The Walker let out another furious shriek, his hideous features twisted even more by the frenetic explosion of light in the sky, and that was all he had time to do-the Water Beetle slammed into the last barge at full speed.
The mass differential between the two ships was significant-but this was different from when the barge had hit my iceberg. For one thing, it was almost entirely still, having only barely begun to pick up speed again. For another, the Water Beetle didn't hit it head-on. Instead, it struck the barge from the side, and right up by its nose. With less than ten yards to spare before the barge's prow ground up onto Demonreach's shore, the Water Beetle brutally slammed her nose away from contacting the power of the outgoing ley line.

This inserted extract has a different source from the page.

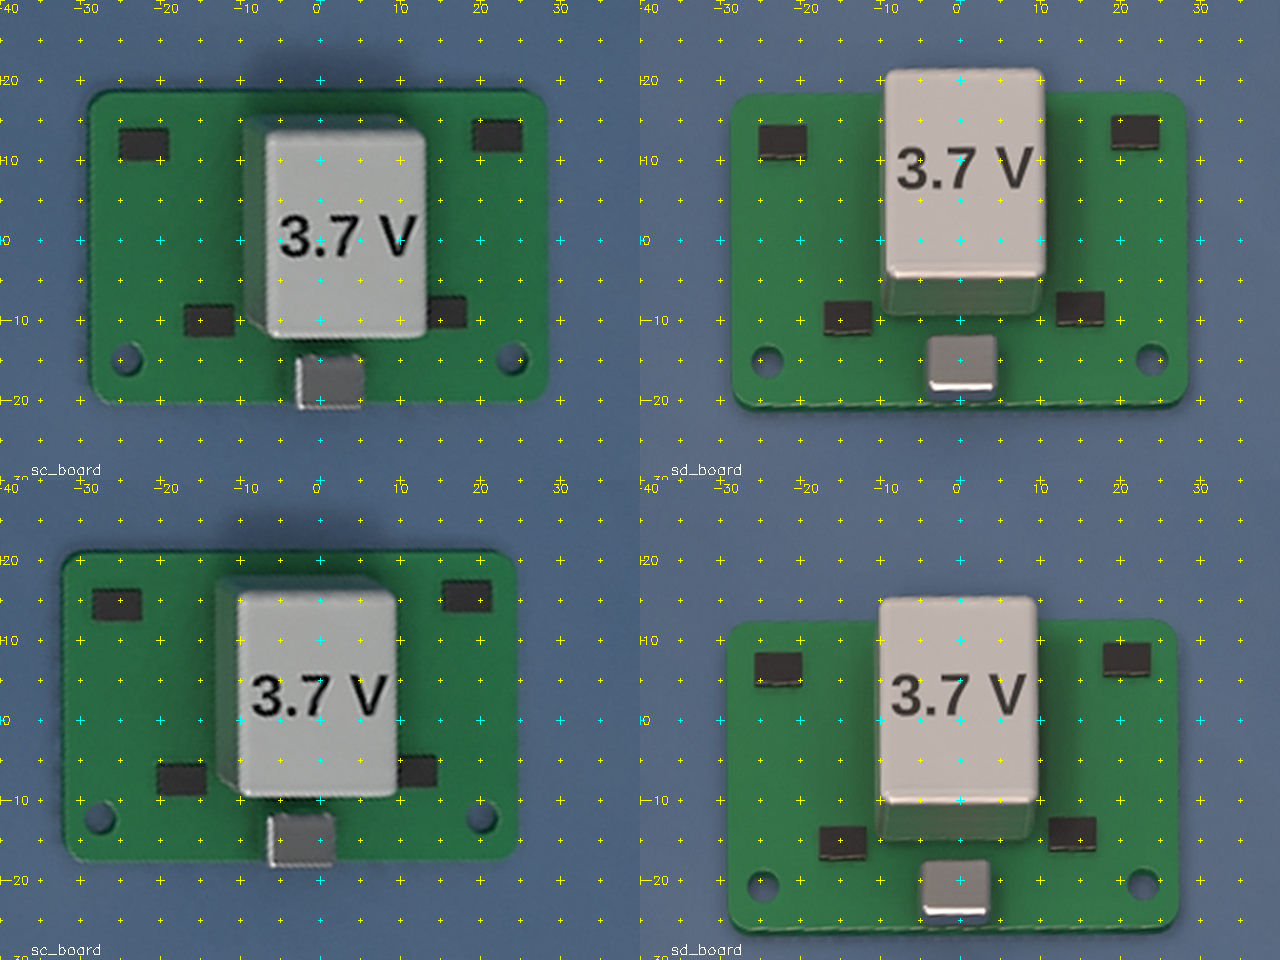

I couldn't hear the collision over the thunder of Queen's greatest hit, but it flung objects all over both ships around with the impact-more so on the Beetle than on the barge. The barge wallowed, stunned, its nose turned away from the beach, its long side being presented to the island, while the Water Beetle rebounded violently, drunkenly, and crunched up onto her hull in the shallows, listing badly to one side.